U.S. Economic Outlook, August 2020: Healing
The outlook for the economy and the outlook for COVID-19 are fusing. As long as the virus is spreading, the recovery will be incomplete and uneven. Many sectors, like restaurants, airlines and sports leagues, will remain disrupted until the virus is in the past. Those parts of the economy that have reopened are functioning at the mercy of public health policy, disrupted value chains and consumers’ willingness to leave their homes.
But an uneven recovery is still a recovery. The second quarter brought us economic readings that broke records for the speed and severity of their declines, but that is in the past. Even a limited return to normal activity will bring high growth readings in the near term: quarter-over-quarter growth is poised to show significant improvement from a depressed base. However, a full recovery will take time.
Key Economic Indicators
Influences on the Forecast
- U.S. economic activity declined at an annualized rate of 32.9% in the second quarter, translating into a simple loss of 9.5% quarter-over-quarter. Though such a large reading is shocking, it was expected. In the midst of a global pandemic, most other developed markets reported losses of a similar (or larger) magnitude. The American economy is functioning at about 90% of its prior peak; recovering that last 10% of output will be slow going.
- Recovery from COVID-19 remains incomplete. Most regions that experienced the worst outbreaks earlier in 2020 have avoided resurgence, but the virus continues to spread elsewhere. The recent spate of infections, such as in Texas, California and Florida, appears to have peaked. A sustained recovery will require vigilance. Nearly all states have some business restrictions in force, typically focused on bars, restaurants, nightclubs and concert venues.

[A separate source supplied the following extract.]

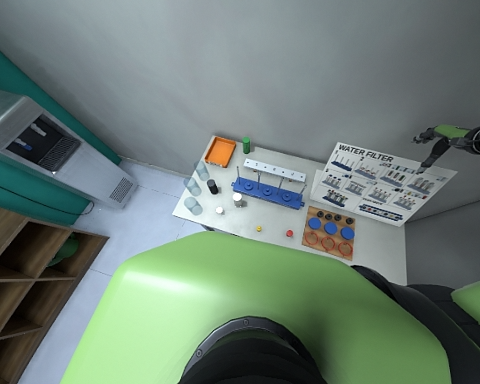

- The unemployment rate continued to decline from its peak of 14.7% in April to 10.2% in July. Past cycle peaks were 10.8% in 1982 and 10.0% in 2009; while the July reading is high, it has at least returned to the range of past precedent. The recovery will continue at a slower rate from here: the boost from reopening has passed, and jobs lost in the most severely affected sectors will take the longest to return.
- After acting decisively to support the economy in March, Congress has failed to agree on a subsequent round of spending. Key economic supports like the $600 supplement to unemployment insurance payouts and a moratorium on evictions were allowed to expire at the end of July. Presidential executive orders to continue certain protections are not likely to be very effective; there remains a need for a more comprehensive legislative response.
- Since the crisis took hold, the saving rate has been elevated. Saving constituted 19.0% of disposable income in June after peaking at 33.5% in April. (The saving rate hovered around 7% before the pandemic hit.) Persistently elevated saving suggests consumers are braced for stressful conditions ahead.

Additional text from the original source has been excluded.